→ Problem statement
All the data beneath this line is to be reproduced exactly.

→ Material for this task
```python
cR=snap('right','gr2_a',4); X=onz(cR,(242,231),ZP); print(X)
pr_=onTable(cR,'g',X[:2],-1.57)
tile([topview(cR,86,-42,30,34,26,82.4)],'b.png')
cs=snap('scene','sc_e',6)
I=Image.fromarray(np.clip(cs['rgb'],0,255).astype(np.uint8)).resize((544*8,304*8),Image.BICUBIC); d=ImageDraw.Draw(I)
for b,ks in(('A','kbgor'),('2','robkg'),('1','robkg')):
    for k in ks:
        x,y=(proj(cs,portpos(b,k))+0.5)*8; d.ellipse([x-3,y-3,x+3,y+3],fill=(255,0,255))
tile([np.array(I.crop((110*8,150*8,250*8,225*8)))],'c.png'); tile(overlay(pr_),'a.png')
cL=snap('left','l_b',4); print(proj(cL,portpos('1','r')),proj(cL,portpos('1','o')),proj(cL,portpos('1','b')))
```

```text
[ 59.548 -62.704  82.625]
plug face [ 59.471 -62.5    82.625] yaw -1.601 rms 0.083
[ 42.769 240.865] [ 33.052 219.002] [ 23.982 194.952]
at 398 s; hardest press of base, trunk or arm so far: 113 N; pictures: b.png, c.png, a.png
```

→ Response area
```python
cR=snap('right','gr2_a',4); X=onz(cR,(242,231),ZP); print(X)
pr_=onTable(cR,'g',X[:2],-1.57)
tile([topview(cR,86,-42,30,34,26,82.4)],'b.png')
cs=snap('scene','sc_e',6)
I=Image.fromarray(np.clip(cs['rgb'],0,255).astype(np.uint8)).resize((544*8,304*8),Image.BICUBIC); d=ImageDraw.Draw(I)
for b,ks in(('A','kbgor'),('2','robkg'),('1','robkg')):
    for k in ks:
        x,y=(proj(cs,portpos(b,k))+0.5)*8; d.ellipse([x-3,y-3,x+3,y+3],fill=(255,0,255))
tile([np.array(I.crop((110*8,150*8,250*8,225*8)))],'c.png'); tile(overlay(pr_),'a.png')
cL=snap('left','l_b',4); print(proj(cL,portpos('1','r')),proj(cL,portpos('1','o')),proj(cL,portpos('1','b')))
```

```text
[ 59.548 -62.704  82.625]
plug face [ 59.471 -62.5    82.625] yaw -1.601 rms 0.083
[ 42.769 240.865] [ 33.052 219.002] [ 23.982 194.952]
at 398 s; hardest press of base, trunk or arm so far: 113 N; pictures: b.png, c.png, a.png
```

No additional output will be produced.